Brown v. Town of Canton

4 Lans. 409
CourtNew York Supreme Court
DecidedJune 15, 1871
StatusPublished
Cited by8 cases

This text of 4 Lans. 409 (Brown v. Town of Canton) is published on Counsel Stack Legal Research, covering New York Supreme Court primary law. Counsel Stack provides free access to over 12 million legal documents including statutes, case law, regulations, and constitutions.

Bluebook
Brown v. Town of Canton, 4 Lans. 409 (N.Y. Super. Ct. 1871).

Opinions

By the Court

Parker, J.

This action was brought to recover the amount of three certificates of indebtedness for $100 each, dated on the first day of January, 1864, payable on the face thereof, to the plaintiff or to his order, upon their production and surrender respectively to the supervisor of the town, on the first day of March, 1865, 1866 and 1867, with interest.

The certificates were given to secure $300, bounty money, to plaintiff, then a minor under twenty-one years of age, who volunteered to assist in filling up the quota of the town of Canton, and was, on the 28th of December, 1863, mustered [410]*410into the service of the 'United States, and credited to the town of Canton, under the call of the president for 300,000 men. The defendant pleaded and offered to show that the plaintiff directed the supervisor of Canton to deliver the certificates, when made out and executed, to William S. Brown, his father, and, when due, to pay them to him; that they were so delivered; that the said William S. Brown sold and transferred them to one Woodbridge, who paid the amount thereof to him, and that Woodbridge presented them as they became due to the supervisor of the town of Canton for payment, and the same were thereupon paid to said Woodbridge; also that the plaintiff, when he volunteered, was under sixteen years of age, and residing with his father, the said William S. Brown; that said William S. Brown consented that he might enlist and be mustered into the military "service of the United States, and be credited to the quota of Canton, upon condition that he, said W. S. B., should have the bounty which the town was paying, and that the certificates should be delivered to him for his own use, which was agreed to by the plaintiff and the defendant; and that the certificates in question were, in- pursuance of such arrangement, delivered to him, for his own use ; that he subsequently sold and transferred them to one Woodbridge, who, when they became due, presented them to the supervisor of the town of Canton for payment, and they were thereupon fully paid to said W oodbridge.

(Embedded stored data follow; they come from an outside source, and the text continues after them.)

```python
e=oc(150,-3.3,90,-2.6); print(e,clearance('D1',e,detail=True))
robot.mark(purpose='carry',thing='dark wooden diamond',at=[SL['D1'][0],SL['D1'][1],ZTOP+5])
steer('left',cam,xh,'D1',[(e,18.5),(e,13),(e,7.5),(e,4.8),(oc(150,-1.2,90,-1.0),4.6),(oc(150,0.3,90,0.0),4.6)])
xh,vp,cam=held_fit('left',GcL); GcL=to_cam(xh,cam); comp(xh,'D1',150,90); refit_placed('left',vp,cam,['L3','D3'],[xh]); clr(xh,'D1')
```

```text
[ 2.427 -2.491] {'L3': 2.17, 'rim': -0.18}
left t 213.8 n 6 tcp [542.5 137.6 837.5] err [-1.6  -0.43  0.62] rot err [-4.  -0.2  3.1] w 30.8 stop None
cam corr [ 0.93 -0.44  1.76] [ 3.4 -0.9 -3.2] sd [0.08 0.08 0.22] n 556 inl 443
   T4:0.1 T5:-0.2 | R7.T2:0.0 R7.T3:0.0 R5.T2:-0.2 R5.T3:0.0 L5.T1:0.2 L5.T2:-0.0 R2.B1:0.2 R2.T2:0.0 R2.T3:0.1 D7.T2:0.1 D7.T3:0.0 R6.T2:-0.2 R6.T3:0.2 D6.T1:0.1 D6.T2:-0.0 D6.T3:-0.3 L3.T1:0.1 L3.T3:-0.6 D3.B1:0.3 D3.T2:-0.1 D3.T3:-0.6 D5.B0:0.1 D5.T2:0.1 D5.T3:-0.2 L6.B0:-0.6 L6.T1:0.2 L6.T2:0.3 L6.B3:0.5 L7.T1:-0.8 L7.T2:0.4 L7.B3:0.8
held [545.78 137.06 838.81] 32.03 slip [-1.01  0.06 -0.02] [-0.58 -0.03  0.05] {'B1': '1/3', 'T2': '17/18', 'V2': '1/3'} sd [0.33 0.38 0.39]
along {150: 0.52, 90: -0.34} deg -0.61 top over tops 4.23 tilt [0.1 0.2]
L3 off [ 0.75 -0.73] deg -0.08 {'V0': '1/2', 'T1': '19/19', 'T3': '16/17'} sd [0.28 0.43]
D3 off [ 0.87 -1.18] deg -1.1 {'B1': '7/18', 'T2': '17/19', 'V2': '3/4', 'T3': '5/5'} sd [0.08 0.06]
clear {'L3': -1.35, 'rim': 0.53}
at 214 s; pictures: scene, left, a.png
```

Upon the trial, the judge at. the circuit held that these facts so pleaded and offered to be proved did not constitute a defence, and excluded the evidence, to which defendant excepted.

The defendant also moved for a nonsuit on the ground that no cause of action was set forth against the town, in the complaint, for the reason that it did not appear that the supervisor, when payment of the certificate was demanded of him on behalf of plaintiff, had any funds in his hands out of which payment could be made ; also, that it did not appear that the plaintiff ever presented his claim to the board of [411]*411town auditors of the town of Canton; also, that no action for the demand in question lay against the town. The motion was denied, and defendant excepted.

A verdict was rendered, by direction of the court, for the plaintiff, for $450, the amount of the certificates with interest, and defendant appeals from the judgment.

In regard to the right to maintain the action against the town, I think the decision of the court at the circuit was correct.

It is by virtue of the act of February 9,1864 (Laws of 1864, chapter 8, § 1), that the certificates are valid. By this statute it is provided that a liability incurred for bounty, as this was, shall be “a debt against such town, to be paid with interest, and when a certificate shall have been issued * * * indicating the amount so * * incurred, such certificate shall be evidence of the amount of such debt, and of the time from which interest is payable thereon, and of the persons to whom the same is payable; and if no sufficient bond, note, receipt, certificate, scrip or instrument shall have been gimen or issued as aforesaid, then the claim for the * * * liability incurred shall be audited by the board of town auditors of said town.”

It clearly appears from this statute, that the certificate in question supersedes the certificate of the board of town auditors, which they are required to make in regard to claims allowed by them, specifying the name of the person in whose name the account is drawn, the nature of the demand, and the amount allowed.” Where the certificate is given under the act above cited, it shows all that the certificate of the auditors is required to show, and no submission of the claim to them is necessary.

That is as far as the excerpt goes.